Nichts zu tun in den Botanischen Gärten im Winter? Von wegen! Die Bonner Freiluftgärtner kümmern sich um eine Kernaufgabe: den Samentausch mit anderen Botanischen Gärten weltweit.

Gärtnermeisterin Anett Krämer vor einer Weltkarte

"Wir stehen mit 650 Botanischen Gärten in Verbindung", sagt Anett Krämer stolz. Die 56-jährige Gärtnermeisterin arbeitet schon über 30 Jahre in den Botanischen Gärten Bonn, aktuell als Leiterin der Freiluftanlagen im Schlossgarten und dem Melbgarten. "Den Winter nutzen wir für den Samentausch mit anderen Botanischen Gärten weltweit". Jeder Ort, mit dem Bonn tauscht, bekommt eine Stecknadel in der Weltkarte (die transparenten Nadelköpfe sind im Foto leider nicht zu sehen).
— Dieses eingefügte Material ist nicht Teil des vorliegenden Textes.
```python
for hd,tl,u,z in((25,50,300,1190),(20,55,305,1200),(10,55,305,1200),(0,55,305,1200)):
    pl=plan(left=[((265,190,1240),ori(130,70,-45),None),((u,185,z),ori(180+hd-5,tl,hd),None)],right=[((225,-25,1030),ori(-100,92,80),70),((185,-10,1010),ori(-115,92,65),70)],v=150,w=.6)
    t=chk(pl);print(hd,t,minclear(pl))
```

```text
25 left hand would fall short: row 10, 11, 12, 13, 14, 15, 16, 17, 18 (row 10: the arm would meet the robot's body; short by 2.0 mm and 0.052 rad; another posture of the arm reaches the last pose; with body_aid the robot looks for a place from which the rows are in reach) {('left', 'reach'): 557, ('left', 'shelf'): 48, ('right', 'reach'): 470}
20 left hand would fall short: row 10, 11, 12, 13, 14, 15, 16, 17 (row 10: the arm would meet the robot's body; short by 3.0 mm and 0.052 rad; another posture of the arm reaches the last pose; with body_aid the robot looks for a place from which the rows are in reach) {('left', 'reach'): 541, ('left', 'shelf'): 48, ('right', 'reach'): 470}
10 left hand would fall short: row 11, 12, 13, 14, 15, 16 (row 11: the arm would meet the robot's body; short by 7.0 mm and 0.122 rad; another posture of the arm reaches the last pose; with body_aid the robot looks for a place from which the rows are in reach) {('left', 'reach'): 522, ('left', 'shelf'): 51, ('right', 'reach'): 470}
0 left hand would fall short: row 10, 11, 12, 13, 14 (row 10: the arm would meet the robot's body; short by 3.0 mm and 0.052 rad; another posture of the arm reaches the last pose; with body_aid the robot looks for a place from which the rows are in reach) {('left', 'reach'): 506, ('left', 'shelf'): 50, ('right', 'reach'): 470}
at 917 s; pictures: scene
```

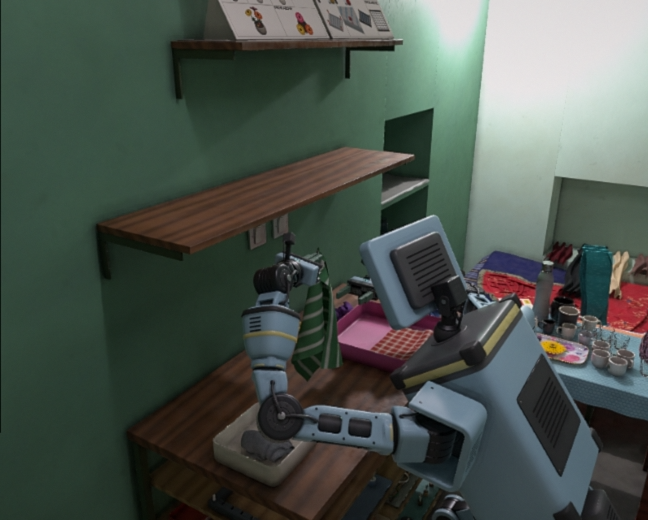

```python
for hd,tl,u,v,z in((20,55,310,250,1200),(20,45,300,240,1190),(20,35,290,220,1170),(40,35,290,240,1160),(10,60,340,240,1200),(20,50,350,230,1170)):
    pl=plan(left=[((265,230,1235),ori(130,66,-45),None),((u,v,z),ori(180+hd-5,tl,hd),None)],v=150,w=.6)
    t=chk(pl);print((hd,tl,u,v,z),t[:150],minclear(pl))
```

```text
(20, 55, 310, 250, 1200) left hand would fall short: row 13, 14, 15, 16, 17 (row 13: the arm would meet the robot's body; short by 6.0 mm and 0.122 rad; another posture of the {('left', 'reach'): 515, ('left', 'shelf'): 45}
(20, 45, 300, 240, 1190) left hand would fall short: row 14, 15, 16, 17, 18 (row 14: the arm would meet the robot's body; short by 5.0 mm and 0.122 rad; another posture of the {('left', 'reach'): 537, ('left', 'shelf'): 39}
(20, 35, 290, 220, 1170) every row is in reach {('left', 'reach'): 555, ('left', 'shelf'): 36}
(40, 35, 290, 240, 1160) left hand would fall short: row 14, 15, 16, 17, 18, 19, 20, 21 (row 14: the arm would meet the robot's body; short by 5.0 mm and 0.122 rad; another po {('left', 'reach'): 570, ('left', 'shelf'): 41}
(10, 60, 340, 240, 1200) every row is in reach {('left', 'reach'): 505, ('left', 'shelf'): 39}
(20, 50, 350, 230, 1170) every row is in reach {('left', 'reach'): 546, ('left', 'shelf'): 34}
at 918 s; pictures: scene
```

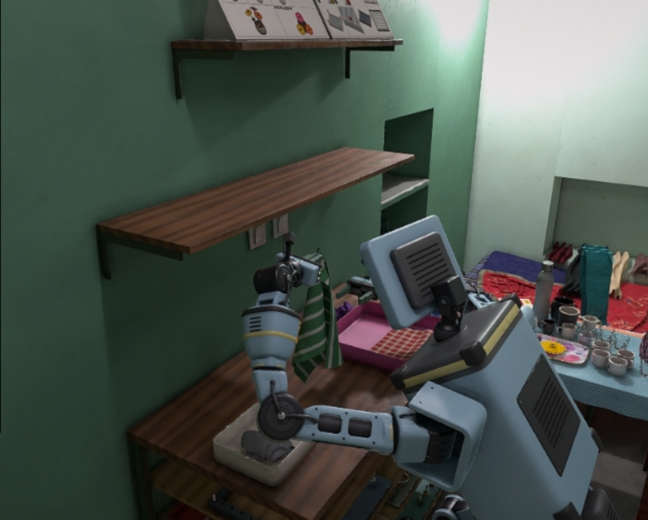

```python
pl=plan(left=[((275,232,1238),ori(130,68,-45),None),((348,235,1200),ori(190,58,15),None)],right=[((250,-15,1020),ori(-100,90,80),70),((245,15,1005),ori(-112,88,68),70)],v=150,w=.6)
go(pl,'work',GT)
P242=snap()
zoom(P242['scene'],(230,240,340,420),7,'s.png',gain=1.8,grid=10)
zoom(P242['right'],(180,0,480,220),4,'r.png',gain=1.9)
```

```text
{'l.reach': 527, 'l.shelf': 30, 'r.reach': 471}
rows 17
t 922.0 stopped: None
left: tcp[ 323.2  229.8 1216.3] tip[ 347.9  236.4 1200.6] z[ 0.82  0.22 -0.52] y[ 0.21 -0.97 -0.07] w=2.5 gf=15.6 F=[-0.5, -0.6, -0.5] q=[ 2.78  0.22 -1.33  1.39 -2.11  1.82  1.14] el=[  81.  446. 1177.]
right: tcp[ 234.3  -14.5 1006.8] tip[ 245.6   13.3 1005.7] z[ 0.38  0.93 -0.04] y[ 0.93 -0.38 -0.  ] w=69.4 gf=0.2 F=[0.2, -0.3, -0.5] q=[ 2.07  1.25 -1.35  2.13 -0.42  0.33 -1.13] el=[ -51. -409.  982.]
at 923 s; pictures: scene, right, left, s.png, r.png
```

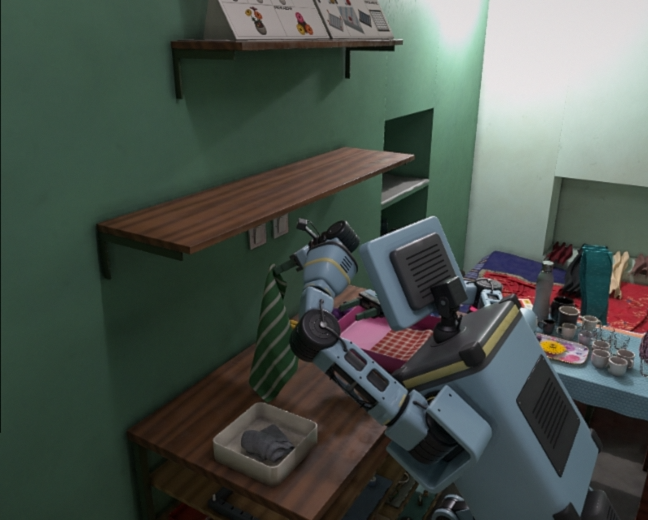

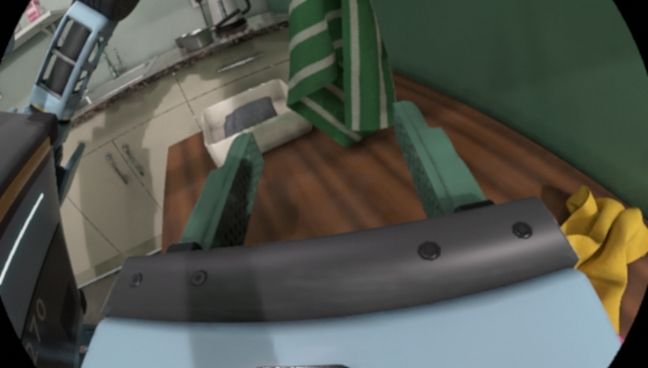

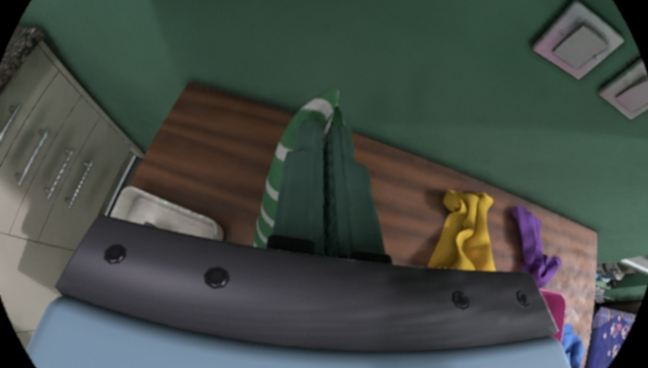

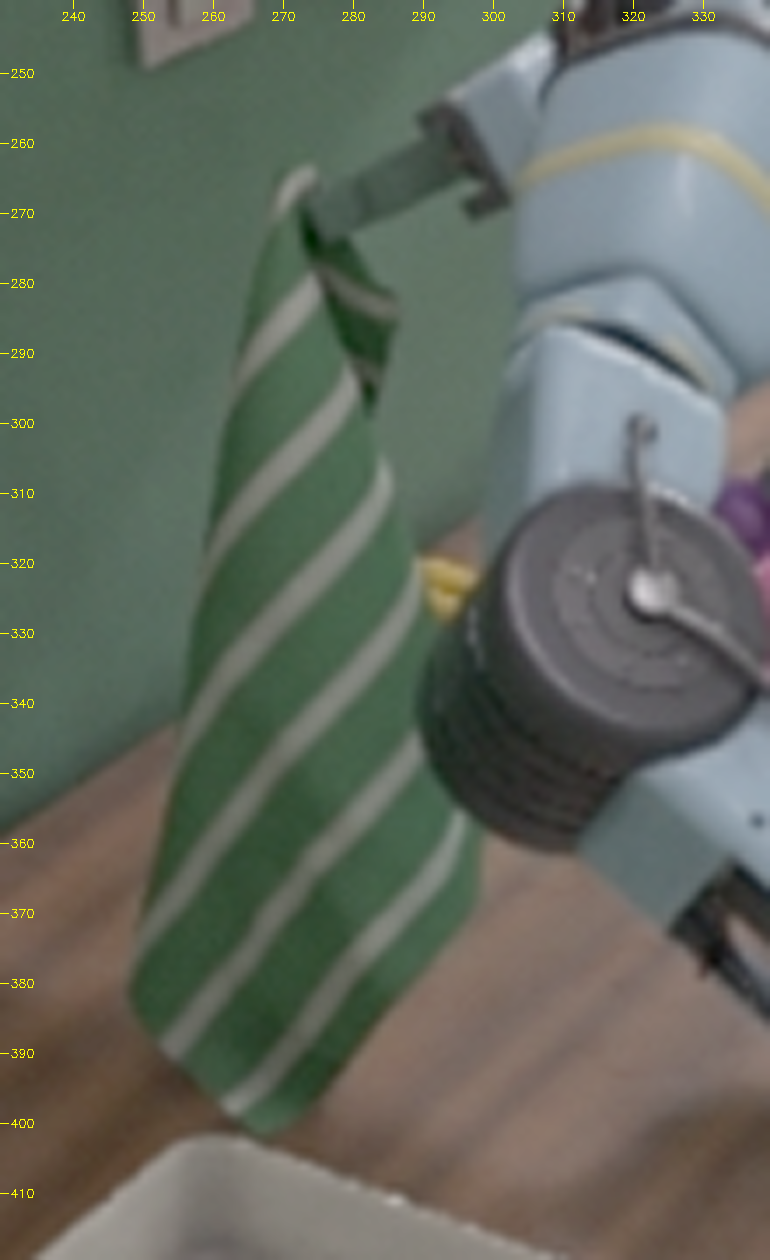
"Wir stehen mit 650 Botanischen Gärten in Verbindung", sagt Anett Krämer stolz. Die 56-jährige Gärtnermeisterin arbeitet schon über 30 Jahre in den Botanischen Gärten Bonn, aktuell als Leiterin der Freiluftanlagen im Schlossgarten und dem Melbgarten. "Den Winter nutzen wir für den Samentausch mit anderen Botanischen Gärten weltweit". Jeder Ort, mit dem Bonn tauscht, bekommt eine Stecknadel in der Weltkarte (die transparenten Nadelköpfe sind im Foto leider nicht zu sehen).

Für den weltweiten Samentausch erstellen die Botanischen Gärten im Winter Kataloge. Der älteste aus Bonn, den Anett Krämer im Archiv finden konnte, ist eine Liste aus dem Jahr 1836. Das aktuelle Verzeichnis beinhaltet 771 Arten, deren Samen im Jahr 2019 gesammelt und gereinigt wurden. Sortiert sind sie in den drei Rubriken Samen von Wildstandorten, aus dem Freiland und aus den Gewächshäusern.

Die Botanischen Gärten Bonn haben sich dem Internationalen Pflanzen-Austausch-Netzwerk (IPEN) angeschlossen. Es wurde im Jahr 2002 von den deutschen Botanischen Gärten entwickelt, um die Einhaltung internationaler Abkommen zum Artenschutz zu gewährleisten, das Verfahren zu vereinfachen und die transparente Darstellung der Herkunft des Saatguts zu sichern. Anett Krämer erfasst die Bestellungen anderer Gärten in einem in Bonn eigens dafür entwickelten Programm.

Der 57-jährige Gärtnergeselle Christian Kuhnart arbeitet im Bonner Nutzgarten und ist für die dortige Saatgutsammlung zuständig. Hier steht er im sogenannten Herzstück der Bonner Gärten, im unbeheizten Lagerraum, in dem von Dezember bis März das kostbare Saatgut liegt. "Ein besonderer Schatz sind auch die Samen der alten Nutzpflanzen aus der Bonner Region", so Kuhnart. Im Sommer zieht das Saatgut in einen Kühlraum um. Mit vier Grad Celsius und nur 35 % Luftfeuchtigkeit.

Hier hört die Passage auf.